La bonne idée de la revue a été de soumettre lesdits manuels à la lecture de quelques écrivains, qui en sont sortis déconfits. Pour Régis Debray, qui fait rarement preuve de complicité avec notre époque, « l'émiettement, le saut de puce, le zapping correspondent sans doute mieux à l'actuel besoin de s'éclater» Il espère que, vers 2080, « les beaux textes reviendront, par ordre chronologique et de complexité ». Marc Fumaroli insiste sur l'obsession de l'argumentation, « au centre stratégique du manuel » ; une théorie qui peut être utile, mais qui « ne nous apprend strictement rien ni sur l'art littéraire ni sur l'intelligence, extra-communicationnelle et extra-argumentative, qu'il se propose d'établir avec le lecteur. » Jean d'Ormesson note, entre autres, qu'un mot est banni de ces manuels, celui d'admiration. Mona Ozouf observe, elle, avec pertinence : « Des textes tronqués défilent comme à la parade, égalisés par le « genre » auquel il faut les rattacher, banalisés et aplatis par des comparaisons incongrues. » Bernard Pivot s'étonne devant les 528 pages d'un manuel de seconde : « Quel esprit tordu a pu impunément produire et diffuser un tel charabia ? » Philippe Sollers sort de sa lecture « tourneboulé » par cette « sorte de Disneyland où tout serait rapproché de tout », et dévoile l'idéologie de l'entreprise : le « refoulement de l'histoire », ajoutant : « Nous sommes indubitablement en présence d'un travail de décérébration, de décervelage, pour parler comme le Père Ubu, dont je n'ai pas besoin de dire qu'il n'apparaît jamais, un décervelage sous alibi, habillé, perruqué comme il faut ».

Ce dossier, qui doit beaucoup à Henri Mitterrand son principal animateur, ne s'arrête pas là, car deux autres parties suivent, sur l'enseignement et sur la lecture.
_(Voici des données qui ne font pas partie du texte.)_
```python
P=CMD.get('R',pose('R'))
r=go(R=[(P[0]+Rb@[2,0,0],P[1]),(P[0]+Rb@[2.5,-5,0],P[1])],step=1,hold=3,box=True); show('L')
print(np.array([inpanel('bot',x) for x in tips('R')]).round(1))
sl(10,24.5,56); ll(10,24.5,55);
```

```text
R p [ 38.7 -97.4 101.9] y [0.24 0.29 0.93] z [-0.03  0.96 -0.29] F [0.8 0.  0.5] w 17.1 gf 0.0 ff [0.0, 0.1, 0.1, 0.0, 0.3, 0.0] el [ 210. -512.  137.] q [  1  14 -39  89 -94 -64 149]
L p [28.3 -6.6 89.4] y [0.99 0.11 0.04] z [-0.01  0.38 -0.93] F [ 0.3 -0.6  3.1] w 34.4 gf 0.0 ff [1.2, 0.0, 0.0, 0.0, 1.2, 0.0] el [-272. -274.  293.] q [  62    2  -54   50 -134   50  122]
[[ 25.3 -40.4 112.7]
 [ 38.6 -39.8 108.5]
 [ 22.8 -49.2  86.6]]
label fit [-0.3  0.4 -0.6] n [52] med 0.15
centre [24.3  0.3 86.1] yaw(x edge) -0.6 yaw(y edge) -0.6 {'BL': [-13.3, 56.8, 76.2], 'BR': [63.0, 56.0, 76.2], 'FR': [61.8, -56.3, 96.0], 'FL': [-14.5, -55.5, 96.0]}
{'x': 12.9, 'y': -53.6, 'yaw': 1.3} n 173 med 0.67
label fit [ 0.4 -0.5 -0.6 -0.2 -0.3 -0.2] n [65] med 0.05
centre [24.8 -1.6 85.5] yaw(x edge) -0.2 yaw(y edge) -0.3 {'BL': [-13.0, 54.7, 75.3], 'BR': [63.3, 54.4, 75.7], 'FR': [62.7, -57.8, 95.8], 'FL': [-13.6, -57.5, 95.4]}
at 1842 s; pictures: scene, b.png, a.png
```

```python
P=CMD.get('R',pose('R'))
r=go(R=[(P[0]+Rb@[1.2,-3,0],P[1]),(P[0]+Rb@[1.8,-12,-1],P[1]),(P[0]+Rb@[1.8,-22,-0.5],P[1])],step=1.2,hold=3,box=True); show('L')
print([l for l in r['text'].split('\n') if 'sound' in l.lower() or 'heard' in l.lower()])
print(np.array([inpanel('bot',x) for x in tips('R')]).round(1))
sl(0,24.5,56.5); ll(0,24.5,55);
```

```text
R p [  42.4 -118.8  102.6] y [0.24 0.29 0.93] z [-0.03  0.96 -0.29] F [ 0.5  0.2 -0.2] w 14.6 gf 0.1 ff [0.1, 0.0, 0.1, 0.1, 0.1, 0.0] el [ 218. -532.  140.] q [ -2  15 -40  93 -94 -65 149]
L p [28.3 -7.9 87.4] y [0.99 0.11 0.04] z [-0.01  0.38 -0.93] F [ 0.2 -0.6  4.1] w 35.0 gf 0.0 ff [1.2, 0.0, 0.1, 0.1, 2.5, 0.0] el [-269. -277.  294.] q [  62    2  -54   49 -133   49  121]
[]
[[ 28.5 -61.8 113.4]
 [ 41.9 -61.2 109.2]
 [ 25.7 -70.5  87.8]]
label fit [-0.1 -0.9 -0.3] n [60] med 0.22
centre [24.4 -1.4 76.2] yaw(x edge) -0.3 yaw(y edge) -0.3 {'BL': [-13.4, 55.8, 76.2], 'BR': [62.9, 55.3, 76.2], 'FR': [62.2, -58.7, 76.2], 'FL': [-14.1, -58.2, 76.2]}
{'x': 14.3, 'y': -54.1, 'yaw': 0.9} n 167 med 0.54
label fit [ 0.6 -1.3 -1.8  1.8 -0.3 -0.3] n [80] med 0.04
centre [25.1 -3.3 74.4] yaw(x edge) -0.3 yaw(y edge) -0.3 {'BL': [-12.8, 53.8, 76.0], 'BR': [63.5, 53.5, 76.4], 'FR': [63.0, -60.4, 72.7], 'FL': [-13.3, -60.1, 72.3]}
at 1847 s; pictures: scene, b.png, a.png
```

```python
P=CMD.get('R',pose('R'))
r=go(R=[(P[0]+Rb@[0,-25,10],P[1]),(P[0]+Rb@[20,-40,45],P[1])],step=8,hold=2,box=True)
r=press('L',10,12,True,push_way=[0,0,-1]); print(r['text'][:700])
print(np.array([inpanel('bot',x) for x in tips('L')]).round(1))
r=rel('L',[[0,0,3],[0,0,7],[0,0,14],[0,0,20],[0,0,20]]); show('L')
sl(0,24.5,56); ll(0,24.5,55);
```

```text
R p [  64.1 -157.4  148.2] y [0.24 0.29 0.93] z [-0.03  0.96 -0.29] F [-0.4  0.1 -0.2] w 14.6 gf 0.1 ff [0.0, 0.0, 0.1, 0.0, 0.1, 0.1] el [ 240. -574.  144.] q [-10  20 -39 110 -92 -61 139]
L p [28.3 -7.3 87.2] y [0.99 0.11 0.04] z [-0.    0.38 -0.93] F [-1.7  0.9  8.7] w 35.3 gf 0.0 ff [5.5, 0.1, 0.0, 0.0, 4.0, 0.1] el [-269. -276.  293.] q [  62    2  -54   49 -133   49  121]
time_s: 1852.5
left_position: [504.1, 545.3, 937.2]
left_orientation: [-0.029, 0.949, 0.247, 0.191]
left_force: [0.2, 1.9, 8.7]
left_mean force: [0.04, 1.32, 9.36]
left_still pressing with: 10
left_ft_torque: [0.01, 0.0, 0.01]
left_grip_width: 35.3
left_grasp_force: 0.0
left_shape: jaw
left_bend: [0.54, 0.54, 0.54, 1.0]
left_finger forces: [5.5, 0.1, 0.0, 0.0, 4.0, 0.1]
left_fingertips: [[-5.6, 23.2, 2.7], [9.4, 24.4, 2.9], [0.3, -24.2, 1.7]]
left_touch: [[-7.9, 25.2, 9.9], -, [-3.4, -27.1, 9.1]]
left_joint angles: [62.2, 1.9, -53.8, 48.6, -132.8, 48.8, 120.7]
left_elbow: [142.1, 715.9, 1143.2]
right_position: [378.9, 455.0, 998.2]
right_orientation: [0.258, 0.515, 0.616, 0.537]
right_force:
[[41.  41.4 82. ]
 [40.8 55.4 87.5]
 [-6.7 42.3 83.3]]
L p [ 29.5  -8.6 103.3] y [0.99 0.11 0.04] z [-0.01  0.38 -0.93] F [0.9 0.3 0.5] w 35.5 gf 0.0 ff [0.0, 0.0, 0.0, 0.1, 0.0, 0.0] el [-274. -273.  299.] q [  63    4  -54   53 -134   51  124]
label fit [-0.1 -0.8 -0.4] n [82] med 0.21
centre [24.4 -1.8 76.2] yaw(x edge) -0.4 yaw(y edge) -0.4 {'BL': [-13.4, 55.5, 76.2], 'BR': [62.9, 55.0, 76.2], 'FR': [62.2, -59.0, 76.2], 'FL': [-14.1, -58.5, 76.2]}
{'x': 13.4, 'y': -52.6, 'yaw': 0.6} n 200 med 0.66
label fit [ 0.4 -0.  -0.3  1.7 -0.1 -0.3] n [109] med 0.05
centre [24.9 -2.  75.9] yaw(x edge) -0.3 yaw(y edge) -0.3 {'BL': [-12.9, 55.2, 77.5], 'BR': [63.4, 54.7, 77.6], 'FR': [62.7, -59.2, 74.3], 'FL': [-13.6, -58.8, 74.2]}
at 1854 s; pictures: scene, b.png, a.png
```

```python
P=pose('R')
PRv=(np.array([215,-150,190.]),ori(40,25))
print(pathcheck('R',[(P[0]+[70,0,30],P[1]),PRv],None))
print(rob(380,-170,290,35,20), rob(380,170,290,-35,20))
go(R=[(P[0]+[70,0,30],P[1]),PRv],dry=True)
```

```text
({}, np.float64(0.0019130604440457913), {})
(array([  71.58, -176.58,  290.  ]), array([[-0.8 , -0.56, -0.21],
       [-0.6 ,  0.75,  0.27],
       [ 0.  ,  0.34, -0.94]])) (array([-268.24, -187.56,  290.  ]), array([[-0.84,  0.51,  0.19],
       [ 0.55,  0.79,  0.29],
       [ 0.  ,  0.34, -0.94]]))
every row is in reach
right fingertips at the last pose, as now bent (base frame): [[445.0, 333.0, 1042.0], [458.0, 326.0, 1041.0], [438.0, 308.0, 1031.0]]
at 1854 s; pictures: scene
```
Contributions de jeunes professeurs, plaidoyers et repentirs, professions de foi, récits d'expérience morne ou bilan de réussite, mais aussi cris désespérés (Pierre Bergounioux nous explique les doutes qu'il a sur la possibilité d'une « existence future » pour la langue et la littérature, dans un brillant article qu'une nouvelle édition de manuel pourra associer aux « sanglots longs des violons » de Verlaine, et à quelque chanson d'Édith Piaf)...

Je ne dirai pas que c'est un régal, car on ne savoure pas en général un avis mortuaire ou le lamento des derniers des Mohicans, mais cette lecture sera pour beaucoup une révélation, pour tous un diagnostic, et, sous la relative modération des plumes conjuguées, un vrai cri de colère contre les didacticiens, qui n'est que l'expression d'une passion partagée pour la langue et la littérature. À lire, de toute nécessité !

Y compris par M. Gilles de Robien, notre nouveau ministre de l'Éducation nationale.

 

Michel Winock

 

Le Débat, numéro 135, mai-août 2005, 14,50 €.